Good point - if you can easily decide, you can easily implement. I’ve said it wrongly and I stand corrected.

Apparently the only reason I said “you can’t easily” is that I’ve trained myself not to do “lawful evil” hacks lightly The letter says abs = id is valid, but (my) spirit demands abs to be a norm, like the Euclidean norm

{-# LANGUAGE ExistentialQuantification #-}
data Point numType = Num numType => Point numType numType
myAbs :: Point n -> n
myAbs (Point x y) = x*x + y*y -- sqrt omitted

And the number class should be general enough to include all numbers, including complex!
So I’d really rather rework the model than simply satisfy the compiler and the Prelude with a quick “fix”.

Yes, you can do it exactly how you like!
I’d go with a Vec2 vector, but you can use complex, sure.

You don’t need to go all abs = id.
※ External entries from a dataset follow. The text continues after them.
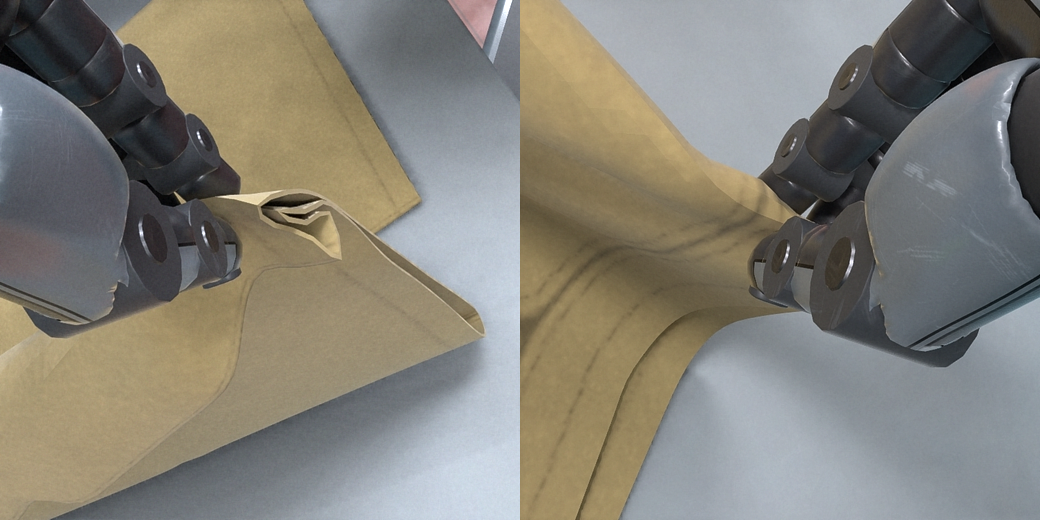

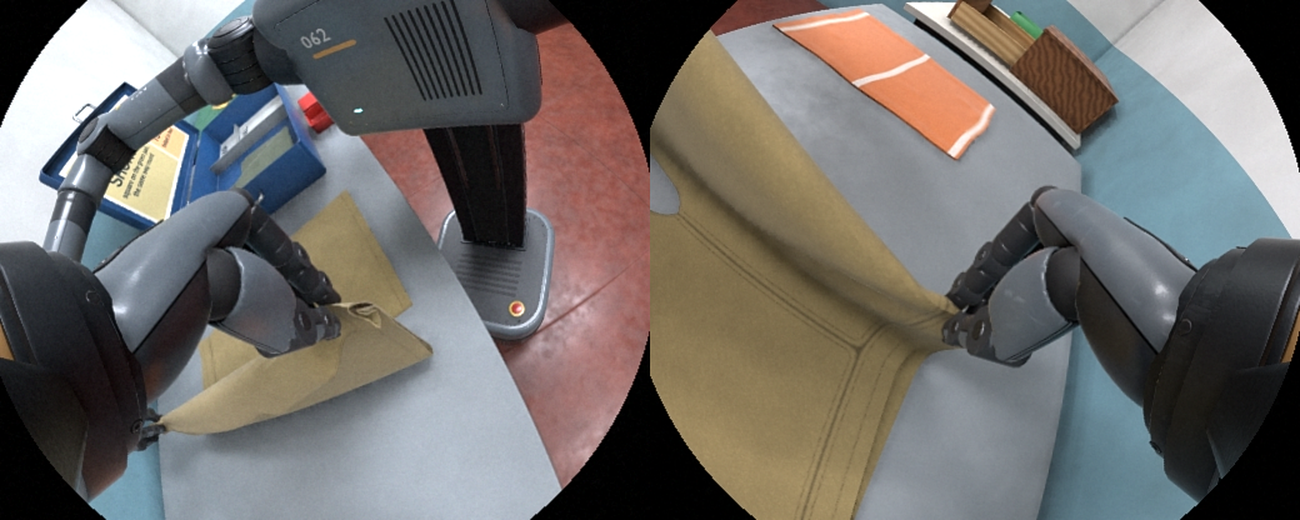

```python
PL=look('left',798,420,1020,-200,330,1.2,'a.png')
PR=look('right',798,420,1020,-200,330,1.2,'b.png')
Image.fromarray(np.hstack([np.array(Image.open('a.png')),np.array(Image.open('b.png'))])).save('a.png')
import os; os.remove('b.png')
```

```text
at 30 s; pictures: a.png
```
A pointwise abs satisfies the Num laws. I’m not sure if that’s still “lawful evil” or “lawful neutral”.

instance Num Point where
  fromInteger n = Point (fromInteger n) (fromInteger n)
  (Point x1 y1) + (Point x2 y2) = Point (x1 + x2) (y1 + y2)
  (Point x1 y1) * (Point x2 y2) = Point (x1 * x2) (y1 * y2)
  abs (Point x y) = Point (abs x) (abs y)
  signum (Point x y) = Point (signum x) (signum y)
  negate (Point x y) = Point (negate x) (negate y)

Ah, that instance is definitely a choice, and I think a pretty reasonable one. In particular, Point is isomorphic to base's Op Float Bool, and its Num instance is equivalent to yours.